Research Webzine of the KAIST College of Engineering since 2014
Spring 2025 Vol. 24
Control and utilization of sparsity of transmitting users in a massive random access network significantly improve the system sum throughput
Article | Spring 2015
The rapid proliferation of wireless devices and related services heralds a new era of the Internet of things (IoT), which means the advanced connectivity of a massive number of wireless devices. Offering a massive number of wireless connections poses many new technical challenges. Because limited wireless resources have to be shared with communication entities, without central coordination, the scheduling of a massive number of devices for network access has been one of the key challenges. For example, wireless local area network (WLAN) that is based on CSMA/CA (Carrier Sense Multiple Access with Collision Avoidance) allows only one device to communicate at a time, so mobiles contend for network access. However, due to the distributed nature of this technology, there is a collision of transmissions, which causes high latency as the number of devices increases.
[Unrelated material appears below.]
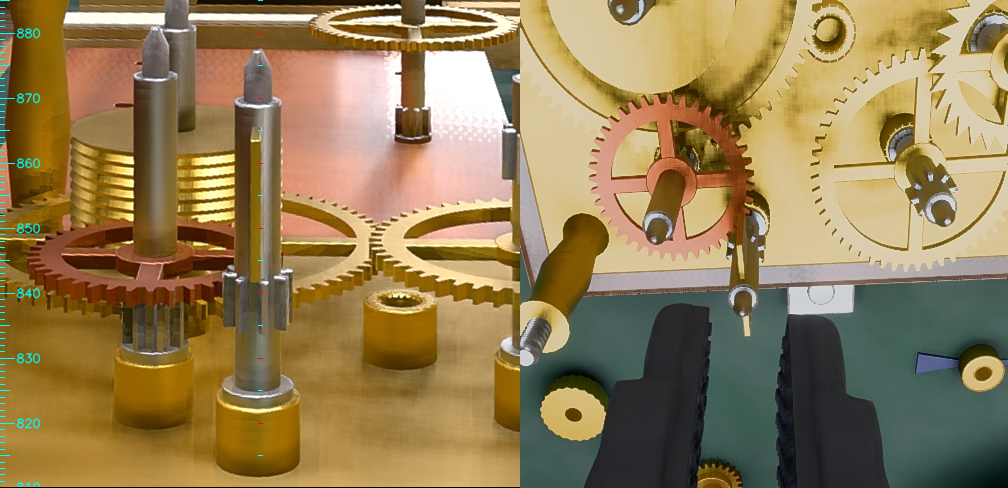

The research group of Professor Wan Choi has developed a new random access scheme based on compressive sensing, which enables a receiver to communicate with multiple devices at a time with considerably small amounts of scheduling resources.
The value of the developed technique comes from the control and utilization of the sparsity of transmitting devices in a massive network. Although a random multiple access network inherently has a sparse nature of transmitting devices due to the low user activity, a distributed scheduling is required to effectively control the sparsity and maximize the sum throughput gain from compressed sensing. There is a tradeoff between the probability of successful device identification with compressed sensing and the achievable sum throughput of a multiple access channel (MAC) since the sum throughput increases with the number of transmitting devices but the successful identification probability does not. The developed distributed scheduling scheme effectively balances them to maximize the sum throughput and offer superior throughput performance compared with conventional contention-based random access schemes.
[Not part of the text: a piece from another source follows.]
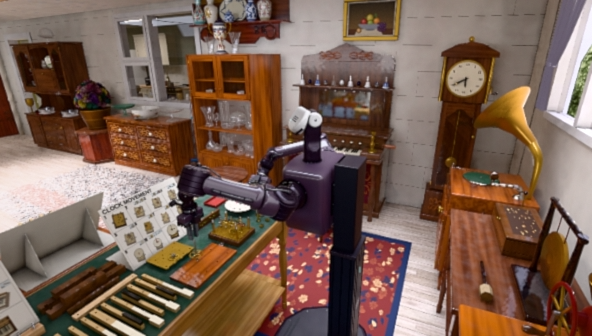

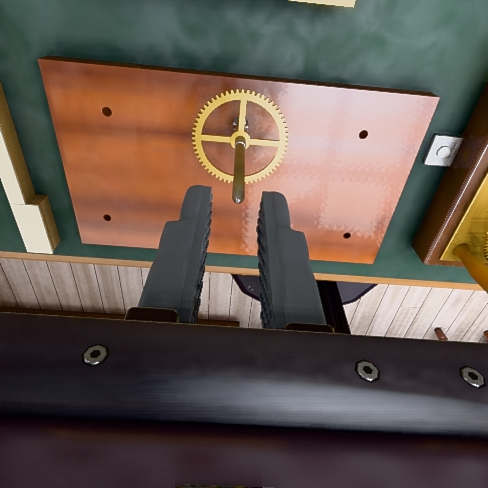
The scheduling scheme for random multiple access was developed in three different cases of channel knowledge – channel state information at transmitter (CSIT), channel state information at receiver (CSIR), and imperfect channel state information at receiver (ImCSIR). The details of research including mathematical analysis will appear in IEEE Transactions on Wireless Communications. The analytical results from an asymptotic sense provide useful insights on utilizing compressed sensing for maximizing the sum throughput and enable us to understand the impact of system parameters related to the scheduling on the system sum throughput.
In environments with many wireless devices, such as IoT networks, centralized user management is not feasible, but the developed random access scheme can find numerous useful applications and replace conventional CSMA protocols.